Roosevelt was a hero, one with tremendous resonance in the disability community. The debate over his memorial, over whether he would be depicted in at least one statue in his wheelchair (he wasn't) cut deep. As my friend (who had polio) said to me, "FDR delivered this nation from the depression and won a world war; what have you done for us lately?" FDR was a man of convictions, a leader, and a visionary, all during a time in which he had to hide his disability from public view. We're not likely to get another FDR anytime soon, and we hate to see his memorial robbed of its significance for people with disabilities. It isn't only the absence of his wheelchair (remember, Roosevelt could not walk) but the way in which the memorial ignores current issues of disability. The Braille on the memorial is as high as eight feet off the ground and is so large that the spacing of dots within a letter and between letters is nonsensical. Robbed of our past hero and robbed of our present participation, just what will the FDR memorial come to symbolize for us? If we don't want ABs to choose our heroes for us, who would we choose? My first role model (I was about 7) was a colleague of my father who also had polio, which left him with considerable weakness and paralysis. I most vividly remember that he didn't have sufficient stomach muscles to produce a decent sneeze. He lived in a two-story house with an inclinator chair-a chair that travels on a rail up and down the stairs. He was married, had children, and had a career. He lived a "normal" life. It was my first example that people like me could be normal.

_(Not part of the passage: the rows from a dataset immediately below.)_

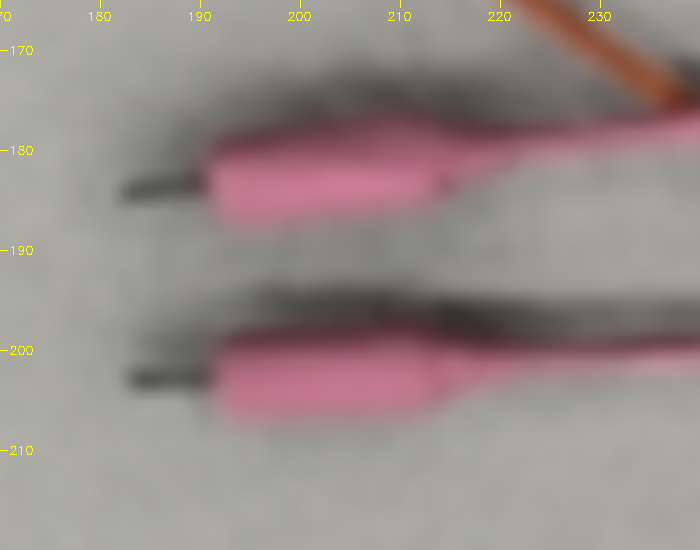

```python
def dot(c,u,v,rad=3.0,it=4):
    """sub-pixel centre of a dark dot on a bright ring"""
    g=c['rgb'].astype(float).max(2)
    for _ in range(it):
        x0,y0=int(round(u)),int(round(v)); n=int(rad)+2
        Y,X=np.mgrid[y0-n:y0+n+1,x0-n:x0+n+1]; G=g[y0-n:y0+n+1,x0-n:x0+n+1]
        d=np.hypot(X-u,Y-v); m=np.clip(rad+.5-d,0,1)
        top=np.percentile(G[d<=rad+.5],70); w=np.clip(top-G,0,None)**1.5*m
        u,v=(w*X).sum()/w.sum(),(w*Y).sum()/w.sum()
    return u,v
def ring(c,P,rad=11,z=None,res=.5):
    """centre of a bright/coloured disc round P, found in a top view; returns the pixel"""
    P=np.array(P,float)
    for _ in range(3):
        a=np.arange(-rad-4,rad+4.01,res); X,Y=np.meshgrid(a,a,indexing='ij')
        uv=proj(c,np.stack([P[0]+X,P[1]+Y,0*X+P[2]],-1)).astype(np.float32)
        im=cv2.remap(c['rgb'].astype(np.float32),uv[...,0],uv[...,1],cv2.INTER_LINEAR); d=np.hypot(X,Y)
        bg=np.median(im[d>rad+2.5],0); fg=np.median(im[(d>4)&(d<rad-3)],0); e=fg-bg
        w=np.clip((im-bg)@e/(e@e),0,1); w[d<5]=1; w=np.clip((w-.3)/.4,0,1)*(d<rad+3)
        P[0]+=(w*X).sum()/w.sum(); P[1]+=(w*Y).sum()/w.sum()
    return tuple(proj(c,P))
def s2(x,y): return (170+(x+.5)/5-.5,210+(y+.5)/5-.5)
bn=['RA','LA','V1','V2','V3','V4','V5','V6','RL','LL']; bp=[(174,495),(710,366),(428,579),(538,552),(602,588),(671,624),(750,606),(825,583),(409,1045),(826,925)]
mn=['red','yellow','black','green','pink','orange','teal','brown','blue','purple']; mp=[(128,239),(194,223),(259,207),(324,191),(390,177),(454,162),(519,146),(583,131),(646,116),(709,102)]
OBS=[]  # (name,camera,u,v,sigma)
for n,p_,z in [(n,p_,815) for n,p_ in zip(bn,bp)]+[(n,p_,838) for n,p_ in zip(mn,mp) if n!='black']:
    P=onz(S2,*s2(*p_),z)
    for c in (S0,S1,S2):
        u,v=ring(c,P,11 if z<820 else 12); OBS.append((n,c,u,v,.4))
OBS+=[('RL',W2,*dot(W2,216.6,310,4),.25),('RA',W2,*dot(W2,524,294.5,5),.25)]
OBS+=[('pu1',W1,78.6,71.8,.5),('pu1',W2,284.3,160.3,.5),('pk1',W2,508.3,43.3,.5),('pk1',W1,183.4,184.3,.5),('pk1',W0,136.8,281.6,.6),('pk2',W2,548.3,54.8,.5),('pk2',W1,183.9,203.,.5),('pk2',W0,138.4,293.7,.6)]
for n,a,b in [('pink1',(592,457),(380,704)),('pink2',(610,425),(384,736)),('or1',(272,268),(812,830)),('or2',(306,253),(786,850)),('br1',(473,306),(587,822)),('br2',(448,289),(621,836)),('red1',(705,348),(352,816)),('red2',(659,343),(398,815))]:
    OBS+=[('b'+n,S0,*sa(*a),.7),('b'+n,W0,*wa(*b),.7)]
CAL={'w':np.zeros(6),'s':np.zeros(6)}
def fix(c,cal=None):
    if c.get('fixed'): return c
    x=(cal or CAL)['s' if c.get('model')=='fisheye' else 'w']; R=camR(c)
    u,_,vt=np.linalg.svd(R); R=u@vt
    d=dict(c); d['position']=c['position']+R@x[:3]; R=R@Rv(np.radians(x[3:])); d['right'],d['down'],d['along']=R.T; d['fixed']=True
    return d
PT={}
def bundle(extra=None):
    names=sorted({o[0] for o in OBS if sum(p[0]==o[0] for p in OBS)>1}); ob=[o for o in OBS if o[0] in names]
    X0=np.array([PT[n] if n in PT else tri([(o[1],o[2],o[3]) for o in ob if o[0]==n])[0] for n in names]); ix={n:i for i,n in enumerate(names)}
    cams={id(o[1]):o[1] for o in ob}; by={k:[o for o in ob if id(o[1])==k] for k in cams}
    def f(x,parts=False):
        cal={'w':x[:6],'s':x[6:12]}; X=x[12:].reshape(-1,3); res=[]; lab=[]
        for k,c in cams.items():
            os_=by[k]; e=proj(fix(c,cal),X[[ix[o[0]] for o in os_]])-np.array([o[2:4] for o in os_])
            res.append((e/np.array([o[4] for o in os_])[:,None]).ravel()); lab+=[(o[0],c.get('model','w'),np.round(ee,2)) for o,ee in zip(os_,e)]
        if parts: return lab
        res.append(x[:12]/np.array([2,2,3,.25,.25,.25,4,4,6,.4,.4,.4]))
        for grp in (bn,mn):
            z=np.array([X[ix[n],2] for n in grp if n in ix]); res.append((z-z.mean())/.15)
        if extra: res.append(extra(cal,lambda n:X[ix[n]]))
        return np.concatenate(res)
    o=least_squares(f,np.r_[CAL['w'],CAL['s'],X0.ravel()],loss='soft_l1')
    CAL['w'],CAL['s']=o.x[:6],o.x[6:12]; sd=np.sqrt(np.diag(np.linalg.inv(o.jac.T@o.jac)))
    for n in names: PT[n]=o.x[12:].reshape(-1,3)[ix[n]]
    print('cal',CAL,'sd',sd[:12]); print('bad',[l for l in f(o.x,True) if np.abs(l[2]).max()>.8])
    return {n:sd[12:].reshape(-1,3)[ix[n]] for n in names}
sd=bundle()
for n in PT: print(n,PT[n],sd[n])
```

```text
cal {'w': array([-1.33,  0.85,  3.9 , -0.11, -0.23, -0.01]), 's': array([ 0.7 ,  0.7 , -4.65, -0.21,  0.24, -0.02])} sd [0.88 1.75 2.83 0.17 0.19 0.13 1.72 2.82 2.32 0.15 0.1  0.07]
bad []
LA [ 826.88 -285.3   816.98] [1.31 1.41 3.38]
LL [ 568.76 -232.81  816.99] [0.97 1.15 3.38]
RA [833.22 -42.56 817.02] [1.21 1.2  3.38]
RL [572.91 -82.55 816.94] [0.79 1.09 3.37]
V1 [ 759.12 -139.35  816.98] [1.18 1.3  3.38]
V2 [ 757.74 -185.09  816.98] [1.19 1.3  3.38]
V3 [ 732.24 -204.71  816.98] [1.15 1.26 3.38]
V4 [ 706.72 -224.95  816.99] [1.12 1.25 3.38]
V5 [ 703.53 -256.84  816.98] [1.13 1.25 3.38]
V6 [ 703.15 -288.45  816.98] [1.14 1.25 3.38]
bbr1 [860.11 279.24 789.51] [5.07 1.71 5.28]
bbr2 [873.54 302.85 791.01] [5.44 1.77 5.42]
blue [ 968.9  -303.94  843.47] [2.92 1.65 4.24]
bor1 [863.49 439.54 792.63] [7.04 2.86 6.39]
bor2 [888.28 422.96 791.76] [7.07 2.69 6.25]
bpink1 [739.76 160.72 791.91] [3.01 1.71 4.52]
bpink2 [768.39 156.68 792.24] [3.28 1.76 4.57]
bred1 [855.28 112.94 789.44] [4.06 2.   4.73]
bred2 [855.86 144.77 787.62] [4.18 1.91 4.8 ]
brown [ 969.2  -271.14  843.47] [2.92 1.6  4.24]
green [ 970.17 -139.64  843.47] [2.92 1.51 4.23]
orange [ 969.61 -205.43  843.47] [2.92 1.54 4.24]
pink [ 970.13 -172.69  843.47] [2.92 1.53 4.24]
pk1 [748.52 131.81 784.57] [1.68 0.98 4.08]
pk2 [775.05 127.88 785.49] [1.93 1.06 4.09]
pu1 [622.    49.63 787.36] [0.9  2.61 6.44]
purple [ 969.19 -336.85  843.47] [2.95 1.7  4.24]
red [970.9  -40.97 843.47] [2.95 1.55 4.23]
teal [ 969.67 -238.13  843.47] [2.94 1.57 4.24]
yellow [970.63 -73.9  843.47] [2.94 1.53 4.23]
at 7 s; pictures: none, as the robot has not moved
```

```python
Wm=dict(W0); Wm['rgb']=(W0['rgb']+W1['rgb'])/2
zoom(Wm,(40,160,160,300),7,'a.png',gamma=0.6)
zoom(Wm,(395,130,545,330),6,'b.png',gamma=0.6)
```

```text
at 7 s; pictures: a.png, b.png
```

The disability community is full of heroes, people of enormous courage. My husband, who was diagnosed with MS just as he was hitting his professional stride, has continually altered his career path as increasing symptoms change his functioning, always doing what has to be done to remain a gainfully employed individual. He is not a hero in the conventional sense, yet he is a positive role model for others with disabilities. We must not focus so much attention on the rock climbers that we lose sight of the "profoundly ordinary" (Kirshbaum, 1994) persons with disabilities who are not premier violinists.